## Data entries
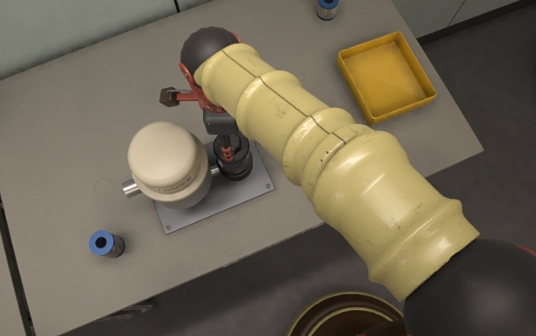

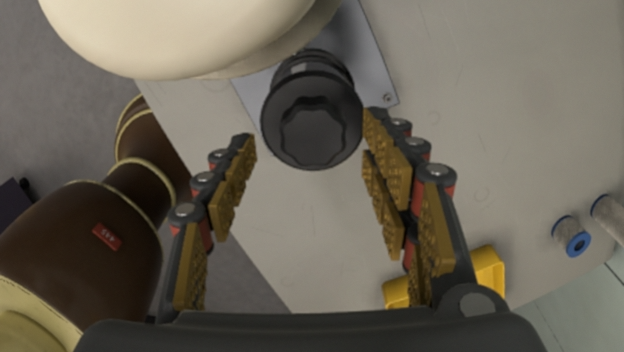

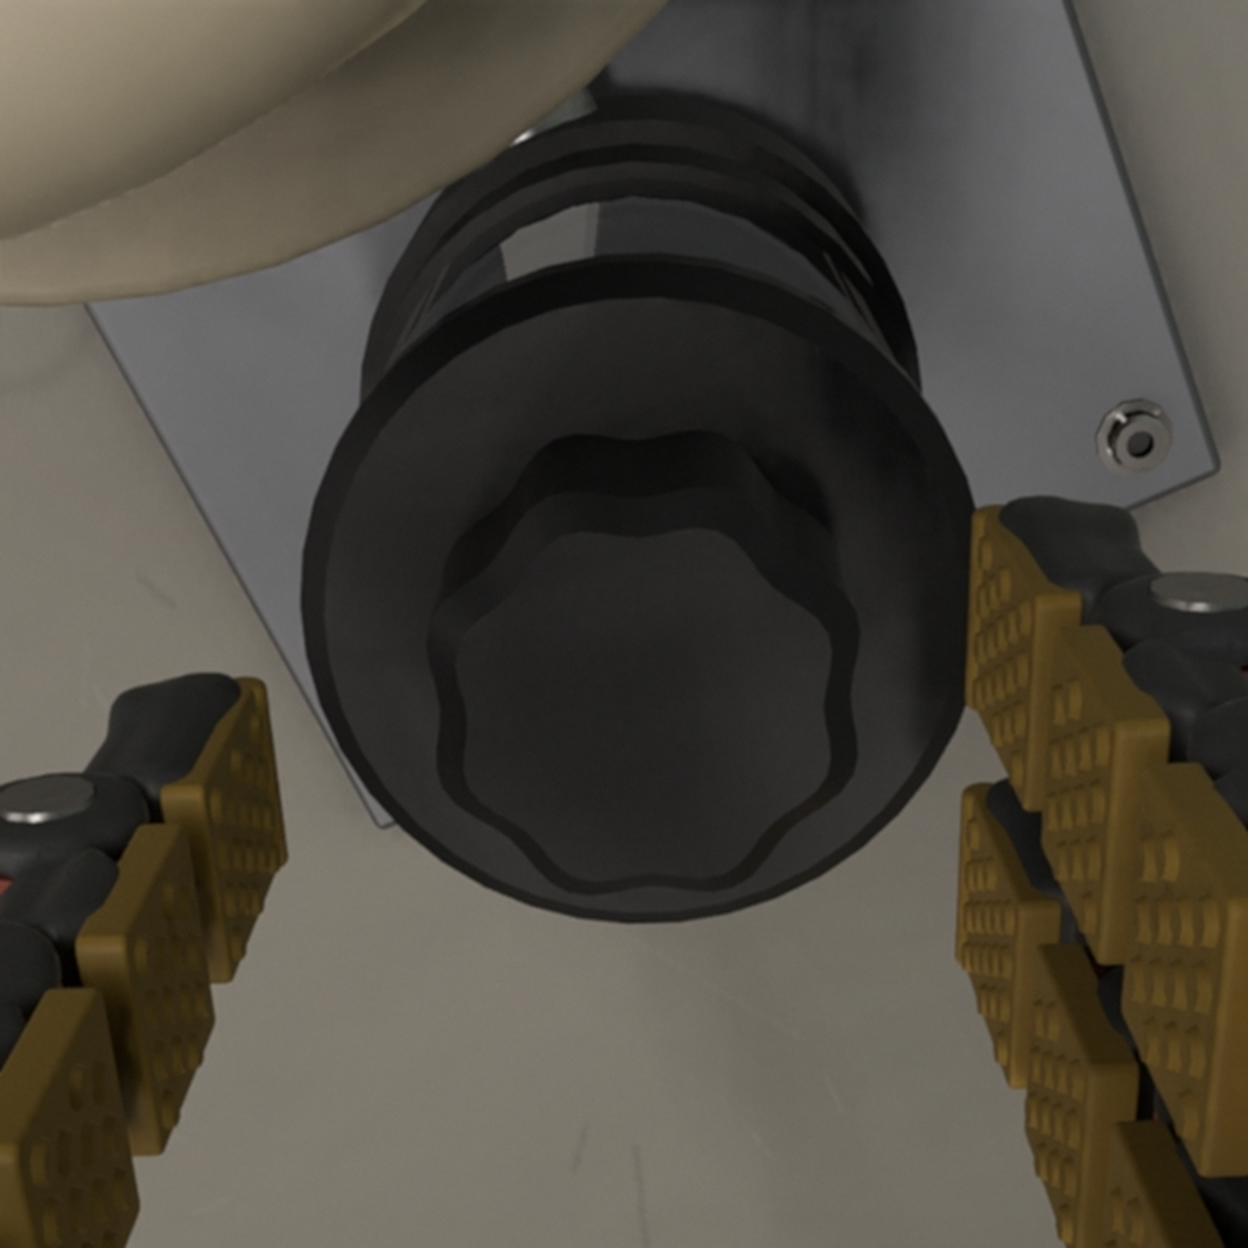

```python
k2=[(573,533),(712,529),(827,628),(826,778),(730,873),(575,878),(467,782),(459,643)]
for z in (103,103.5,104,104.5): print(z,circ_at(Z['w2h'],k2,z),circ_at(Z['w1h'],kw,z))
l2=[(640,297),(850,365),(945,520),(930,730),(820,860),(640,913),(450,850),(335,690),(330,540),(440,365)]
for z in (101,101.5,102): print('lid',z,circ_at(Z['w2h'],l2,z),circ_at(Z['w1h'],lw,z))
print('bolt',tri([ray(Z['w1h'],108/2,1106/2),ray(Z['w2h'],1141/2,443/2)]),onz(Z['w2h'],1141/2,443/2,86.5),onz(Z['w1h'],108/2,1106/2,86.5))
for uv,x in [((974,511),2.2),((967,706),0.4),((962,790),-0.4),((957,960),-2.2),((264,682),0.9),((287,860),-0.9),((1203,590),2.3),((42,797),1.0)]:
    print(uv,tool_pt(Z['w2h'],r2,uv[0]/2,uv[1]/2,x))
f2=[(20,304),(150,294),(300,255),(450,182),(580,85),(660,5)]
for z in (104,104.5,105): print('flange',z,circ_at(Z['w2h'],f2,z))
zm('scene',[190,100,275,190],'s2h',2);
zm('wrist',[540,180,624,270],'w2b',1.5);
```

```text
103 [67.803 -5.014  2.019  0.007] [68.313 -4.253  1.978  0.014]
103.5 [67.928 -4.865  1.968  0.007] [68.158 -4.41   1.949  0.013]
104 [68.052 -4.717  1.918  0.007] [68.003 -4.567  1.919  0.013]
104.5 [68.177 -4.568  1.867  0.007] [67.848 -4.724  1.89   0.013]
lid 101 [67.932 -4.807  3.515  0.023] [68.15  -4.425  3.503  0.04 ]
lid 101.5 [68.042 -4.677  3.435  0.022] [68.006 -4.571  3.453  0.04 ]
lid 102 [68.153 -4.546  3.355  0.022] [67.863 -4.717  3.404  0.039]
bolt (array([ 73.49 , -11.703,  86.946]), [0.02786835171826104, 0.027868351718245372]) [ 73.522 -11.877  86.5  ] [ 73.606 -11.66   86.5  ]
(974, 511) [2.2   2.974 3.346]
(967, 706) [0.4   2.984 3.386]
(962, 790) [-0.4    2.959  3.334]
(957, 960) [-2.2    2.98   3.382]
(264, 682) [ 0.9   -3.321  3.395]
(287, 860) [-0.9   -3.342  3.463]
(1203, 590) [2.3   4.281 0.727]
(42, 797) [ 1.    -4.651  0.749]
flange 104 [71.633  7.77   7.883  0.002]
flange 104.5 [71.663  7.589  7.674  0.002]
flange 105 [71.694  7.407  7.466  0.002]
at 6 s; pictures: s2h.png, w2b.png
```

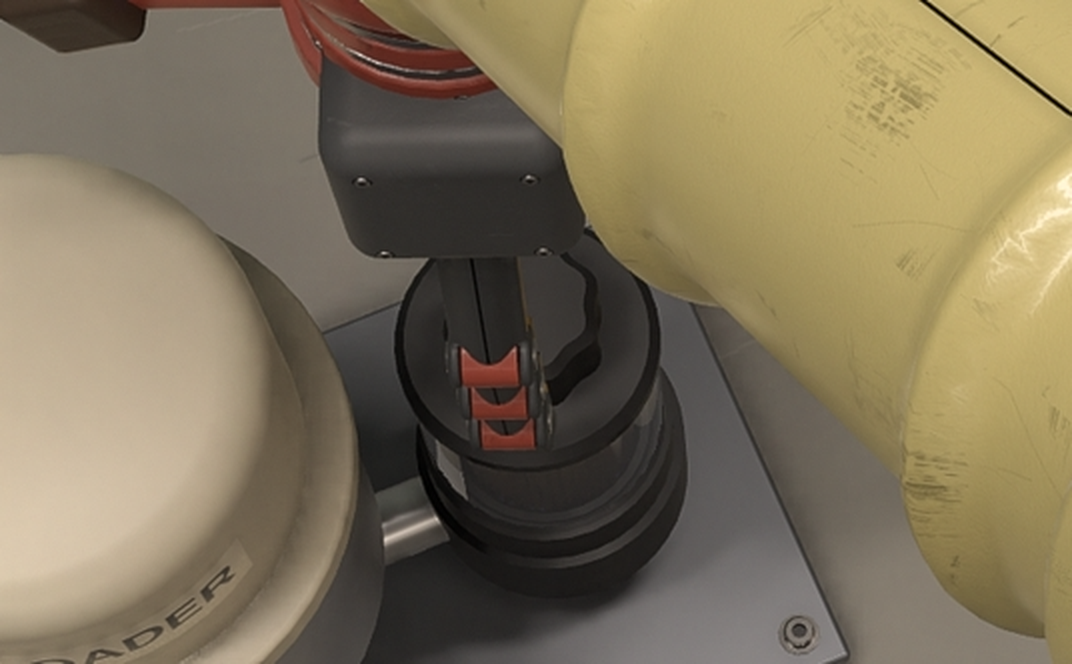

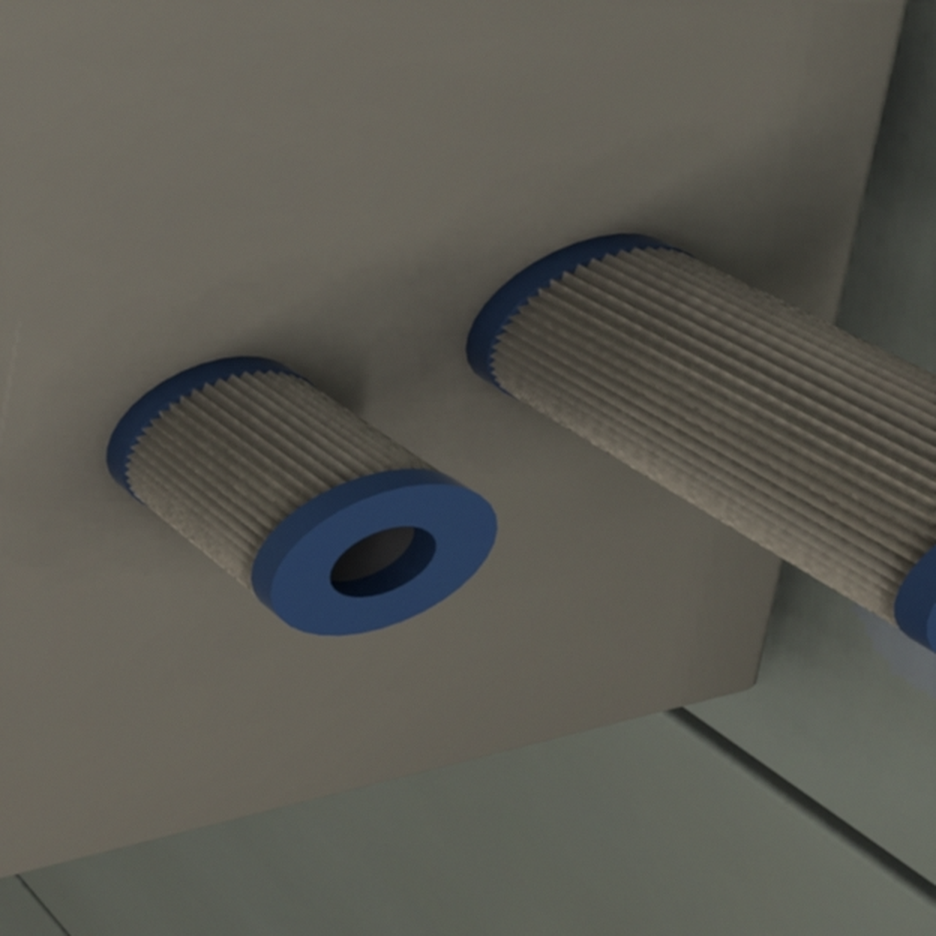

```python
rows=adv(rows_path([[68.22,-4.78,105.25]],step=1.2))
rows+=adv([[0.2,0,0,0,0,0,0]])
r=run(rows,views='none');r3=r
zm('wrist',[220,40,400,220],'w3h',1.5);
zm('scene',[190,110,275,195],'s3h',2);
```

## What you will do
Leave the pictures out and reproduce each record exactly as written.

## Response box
```python
k2=[(573,533),(712,529),(827,628),(826,778),(730,873),(575,878),(467,782),(459,643)]
for z in (103,103.5,104,104.5): print(z,circ_at(Z['w2h'],k2,z),circ_at(Z['w1h'],kw,z))
l2=[(640,297),(850,365),(945,520),(930,730),(820,860),(640,913),(450,850),(335,690),(330,540),(440,365)]
for z in (101,101.5,102): print('lid',z,circ_at(Z['w2h'],l2,z),circ_at(Z['w1h'],lw,z))
print('bolt',tri([ray(Z['w1h'],108/2,1106/2),ray(Z['w2h'],1141/2,443/2)]),onz(Z['w2h'],1141/2,443/2,86.5),onz(Z['w1h'],108/2,1106/2,86.5))
for uv,x in [((974,511),2.2),((967,706),0.4),((962,790),-0.4),((957,960),-2.2),((264,682),0.9),((287,860),-0.9),((1203,590),2.3),((42,797),1.0)]:
    print(uv,tool_pt(Z['w2h'],r2,uv[0]/2,uv[1]/2,x))
f2=[(20,304),(150,294),(300,255),(450,182),(580,85),(660,5)]
for z in (104,104.5,105): print('flange',z,circ_at(Z['w2h'],f2,z))
zm('scene',[190,100,275,190],'s2h',2);
zm('wrist',[540,180,624,270],'w2b',1.5);
```

```text
103 [67.803 -5.014  2.019  0.007] [68.313 -4.253  1.978  0.014]
103.5 [67.928 -4.865  1.968  0.007] [68.158 -4.41   1.949  0.013]
104 [68.052 -4.717  1.918  0.007] [68.003 -4.567  1.919  0.013]
104.5 [68.177 -4.568  1.867  0.007] [67.848 -4.724  1.89   0.013]
lid 101 [67.932 -4.807  3.515  0.023] [68.15  -4.425  3.503  0.04 ]
lid 101.5 [68.042 -4.677  3.435  0.022] [68.006 -4.571  3.453  0.04 ]
lid 102 [68.153 -4.546  3.355  0.022] [67.863 -4.717  3.404  0.039]
bolt (array([ 73.49 , -11.703,  86.946]), [0.02786835171826104, 0.027868351718245372]) [ 73.522 -11.877  86.5  ] [ 73.606 -11.66   86.5  ]
(974, 511) [2.2   2.974 3.346]
(967, 706) [0.4   2.984 3.386]
(962, 790) [-0.4    2.959  3.334]
(957, 960) [-2.2    2.98   3.382]
(264, 682) [ 0.9   -3.321  3.395]
(287, 860) [-0.9   -3.342  3.463]
(1203, 590) [2.3   4.281 0.727]
(42, 797) [ 1.    -4.651  0.749]
flange 104 [71.633  7.77   7.883  0.002]
flange 104.5 [71.663  7.589  7.674  0.002]
flange 105 [71.694  7.407  7.466  0.002]
at 6 s; pictures: s2h.png, w2b.png
```



```python
rows=adv(rows_path([[68.22,-4.78,105.25]],step=1.2))
rows+=adv([[0.2,0,0,0,0,0,0]])
r=run(rows,views='none');r3=r
zm('wrist',[220,40,400,220],'w3h',1.5);
zm('scene',[190,110,275,195],'s3h',2);
```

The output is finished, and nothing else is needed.